Luís Alberto Ferreira, Oeiras
Colonialismo: reparação e percepção
O tema da reparação das potências coloniais aos povos colonizados já é discutido há algum tempo em Inglaterra, França, Alemanha, etc. Agora chegou a Portugal, não talvez da forma mais adequada, mas chegou. Ainda bem.
Tenho lido artigos de historiadores, políticos e comentadores. Com perspectivas diferentes, ainda bem, mas haverá um momento de síntese e de tomar decisões, e aí entram os políticos.
E estes, ao contrário dos académicos, têm de explicar a decisão aos cidadãos e cidadãs.
Cidadãos e cidadãs que têm uma percepção de que o nosso colonialismo foi benévolo e inclusivo e são resistentes a discutir o passado. Percepção criada por um discurso dominante, que não nega a sua benevolência e que ainda prevalece na esfera pública passados 50 anos do 25 de Abril. Vai ser uma tarefa difícil, mas há que iniciá-la.
António Monteiro Pais, Vimieiro (Arraiolos)
Ainda o Ministério Público
Não tendo o poder da decisão judicial, o Ministério Público (MP) tem, no entanto, um poder de grande monta, que a mais ninguém compete: o poder de iniciativa processual e, correlativamente, o poder de acusar. Este conforma o poder de cognição do tribunal, uma vez que o juiz é obrigado a ater-se aos limites traçados pela acusação. Por isso mesmo é que o poder político normalmente se preocupa mais com o controlo do MP do que com o poder dos juízes, que não oferece grande contestação.
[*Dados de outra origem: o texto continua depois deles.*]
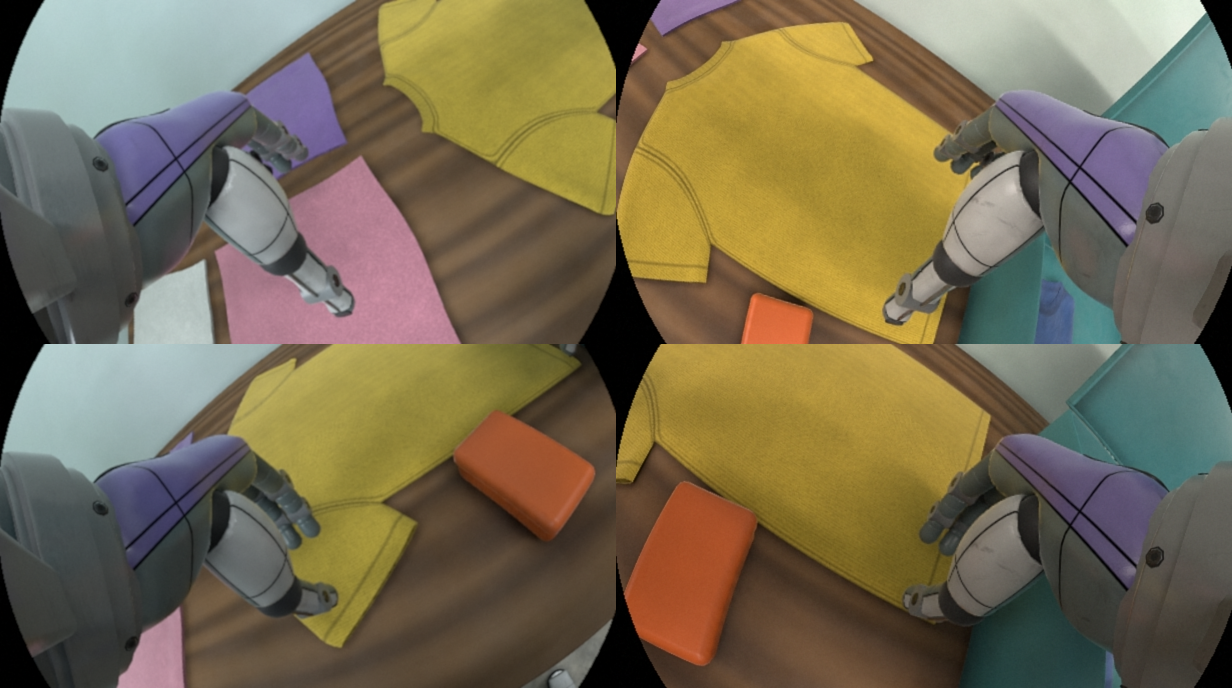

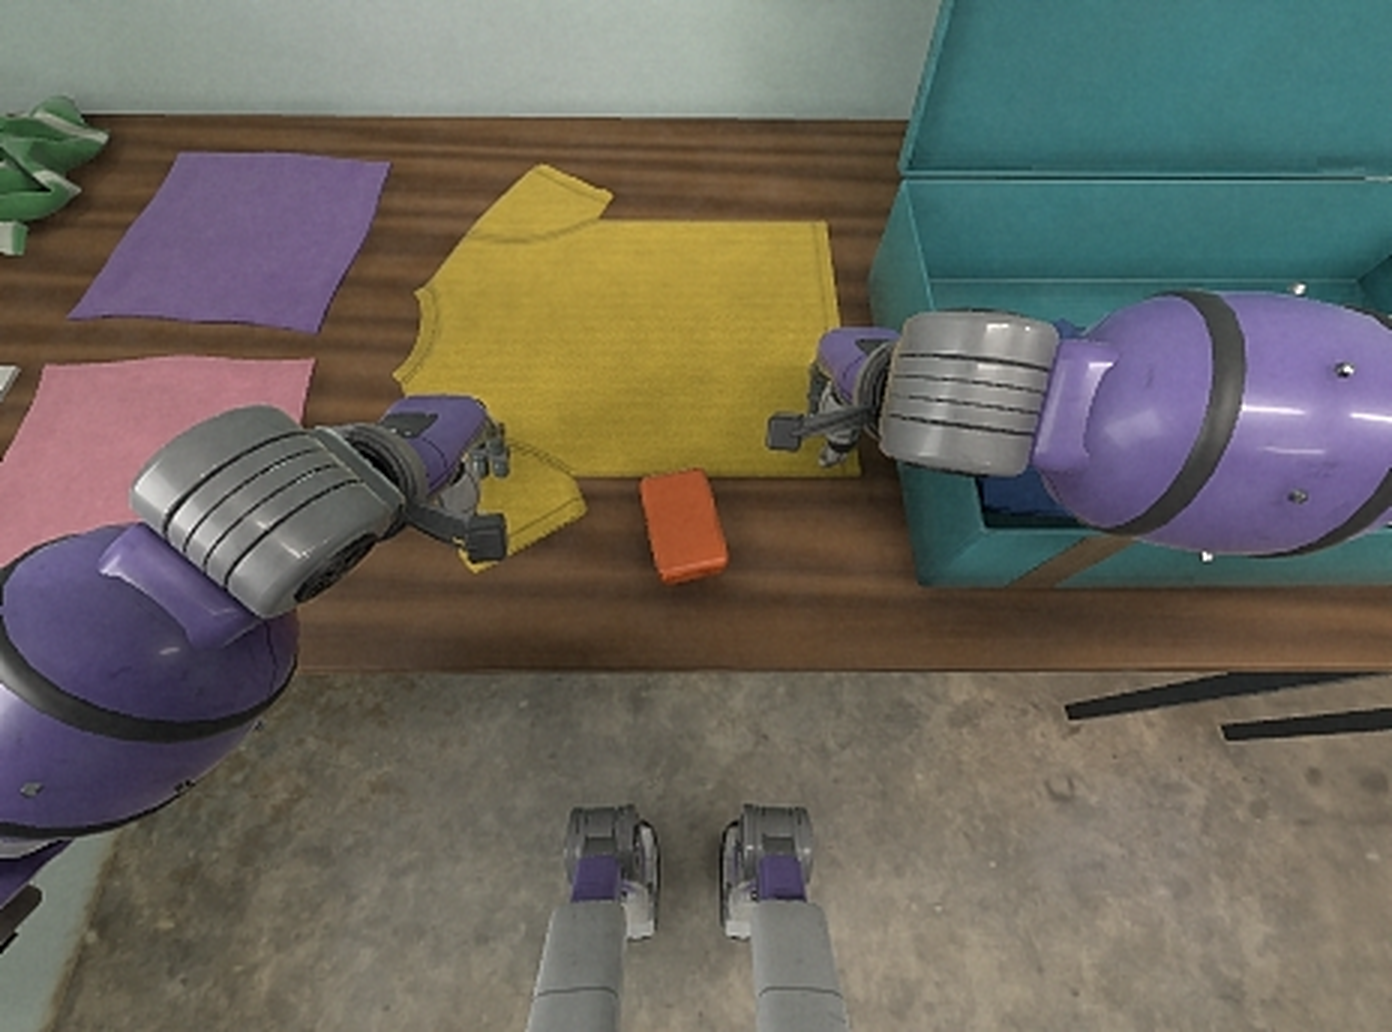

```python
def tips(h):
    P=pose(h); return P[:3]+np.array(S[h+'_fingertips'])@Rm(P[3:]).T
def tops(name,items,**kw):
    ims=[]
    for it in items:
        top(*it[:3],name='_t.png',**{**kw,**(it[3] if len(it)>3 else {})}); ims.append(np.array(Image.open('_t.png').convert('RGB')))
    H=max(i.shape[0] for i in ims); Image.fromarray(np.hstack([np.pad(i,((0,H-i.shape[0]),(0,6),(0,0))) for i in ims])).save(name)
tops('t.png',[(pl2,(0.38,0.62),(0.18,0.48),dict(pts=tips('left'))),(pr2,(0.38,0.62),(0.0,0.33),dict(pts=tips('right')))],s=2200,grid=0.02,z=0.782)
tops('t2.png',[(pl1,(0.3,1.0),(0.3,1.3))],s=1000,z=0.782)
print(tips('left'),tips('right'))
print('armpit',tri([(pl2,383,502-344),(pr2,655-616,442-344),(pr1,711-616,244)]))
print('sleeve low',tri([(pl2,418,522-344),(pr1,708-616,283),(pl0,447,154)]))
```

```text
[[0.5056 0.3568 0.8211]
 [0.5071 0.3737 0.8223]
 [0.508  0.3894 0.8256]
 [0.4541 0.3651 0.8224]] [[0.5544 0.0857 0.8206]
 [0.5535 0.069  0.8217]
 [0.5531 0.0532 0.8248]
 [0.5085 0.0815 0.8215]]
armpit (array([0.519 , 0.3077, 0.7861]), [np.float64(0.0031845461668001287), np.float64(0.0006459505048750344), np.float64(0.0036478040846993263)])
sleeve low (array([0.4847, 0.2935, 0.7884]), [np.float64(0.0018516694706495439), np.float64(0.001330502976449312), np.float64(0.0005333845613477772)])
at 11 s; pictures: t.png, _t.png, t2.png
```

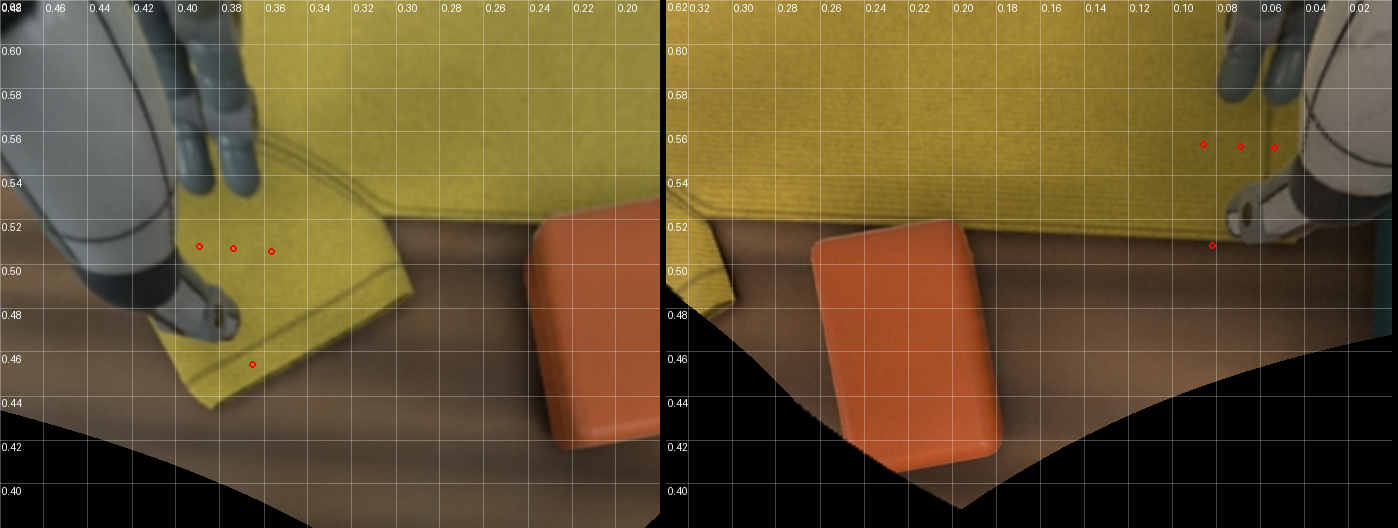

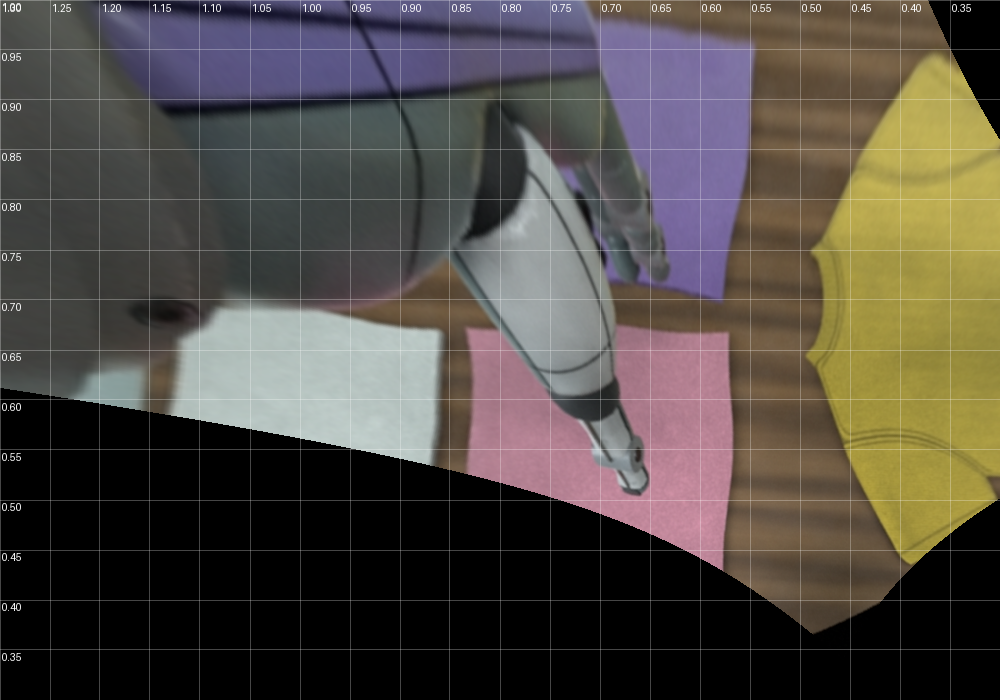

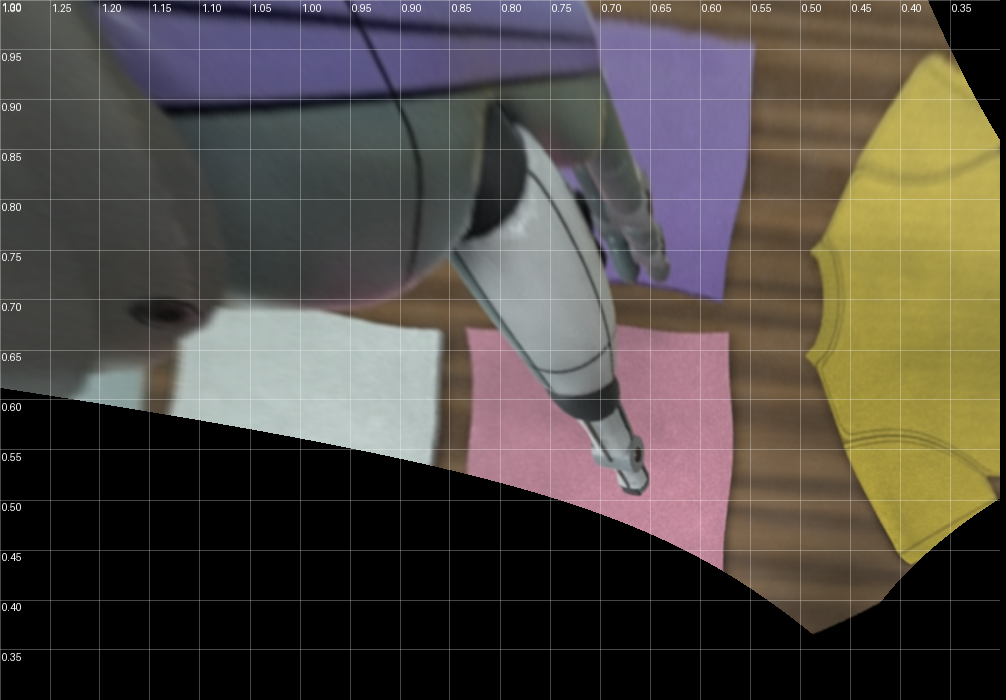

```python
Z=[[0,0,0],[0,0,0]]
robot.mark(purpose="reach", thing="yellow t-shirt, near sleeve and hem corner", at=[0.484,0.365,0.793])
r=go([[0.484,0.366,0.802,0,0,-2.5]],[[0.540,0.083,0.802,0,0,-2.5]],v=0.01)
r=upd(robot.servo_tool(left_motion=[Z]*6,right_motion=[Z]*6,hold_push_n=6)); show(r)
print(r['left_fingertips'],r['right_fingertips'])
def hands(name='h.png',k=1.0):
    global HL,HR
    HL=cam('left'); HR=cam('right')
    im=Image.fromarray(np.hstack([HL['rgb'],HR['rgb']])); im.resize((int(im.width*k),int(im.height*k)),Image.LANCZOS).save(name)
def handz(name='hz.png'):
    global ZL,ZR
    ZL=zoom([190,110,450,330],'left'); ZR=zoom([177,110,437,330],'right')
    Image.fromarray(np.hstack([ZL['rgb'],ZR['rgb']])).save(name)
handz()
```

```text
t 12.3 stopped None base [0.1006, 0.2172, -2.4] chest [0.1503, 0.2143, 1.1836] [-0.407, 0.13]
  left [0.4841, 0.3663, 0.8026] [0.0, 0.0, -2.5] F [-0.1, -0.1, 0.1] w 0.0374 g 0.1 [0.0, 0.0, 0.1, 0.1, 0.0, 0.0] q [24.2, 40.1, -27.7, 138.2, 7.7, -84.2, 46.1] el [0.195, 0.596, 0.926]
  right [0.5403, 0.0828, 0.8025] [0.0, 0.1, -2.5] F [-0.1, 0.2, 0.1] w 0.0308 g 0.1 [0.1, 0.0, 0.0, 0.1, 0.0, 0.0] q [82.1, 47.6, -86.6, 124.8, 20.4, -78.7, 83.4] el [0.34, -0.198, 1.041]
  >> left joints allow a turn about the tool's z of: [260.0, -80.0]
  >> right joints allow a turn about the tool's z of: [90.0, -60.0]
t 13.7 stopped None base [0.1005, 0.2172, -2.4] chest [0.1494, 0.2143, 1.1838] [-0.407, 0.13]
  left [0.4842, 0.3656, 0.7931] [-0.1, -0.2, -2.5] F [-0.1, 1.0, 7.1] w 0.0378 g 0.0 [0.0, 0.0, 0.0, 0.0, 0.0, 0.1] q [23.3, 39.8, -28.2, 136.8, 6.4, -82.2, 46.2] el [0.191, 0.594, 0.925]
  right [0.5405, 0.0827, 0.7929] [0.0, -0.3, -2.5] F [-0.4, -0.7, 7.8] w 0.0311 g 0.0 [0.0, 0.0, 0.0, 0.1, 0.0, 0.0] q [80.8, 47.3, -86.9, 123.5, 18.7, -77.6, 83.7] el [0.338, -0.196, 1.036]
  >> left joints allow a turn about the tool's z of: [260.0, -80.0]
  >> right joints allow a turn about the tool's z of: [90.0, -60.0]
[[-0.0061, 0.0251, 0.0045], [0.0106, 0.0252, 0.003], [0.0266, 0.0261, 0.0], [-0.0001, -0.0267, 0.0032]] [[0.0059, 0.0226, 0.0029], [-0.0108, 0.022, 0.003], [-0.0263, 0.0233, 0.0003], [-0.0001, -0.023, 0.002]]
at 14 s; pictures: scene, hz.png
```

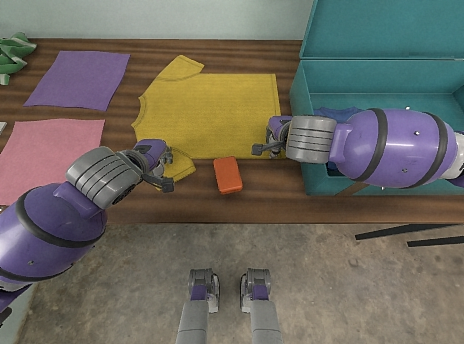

Vários Estados democráticos da Europa continental consagram a vinculação do MP ao executivo, mantendo este autonomia funcional, uma vez que o ministro da Justiça apenas pode emitir instruções de carácter genérico. Este foi o nosso sistema até 1992, em que começou a vigorar a Lei n.º 23/82, de 20/8. Actualmente, sendo autónomo, o MP não responde perante nenhum órgão de soberania, parecendo ser essa a solução desejável. Isso não significa, porém, que seja de admitir ausência de qualquer forma de controlo e de escrutínio democrático.
Não me repugna absolutamente nada que o procurador-geral da República possa ser solicitado para dar esclarecimentos sobre a actividade do MP na Assembleia da República, que é actualmente quem aprova a lei de política criminal, sob proposta do Governo (Lei n.º 17/2006, de 23/5). O limite será a proibição de discutir casos concretos que contendam com investigações em curso, mas não, a meu ver, situações espoletadas por esses casos que foram publicamente comentadas e que causaram alarme social.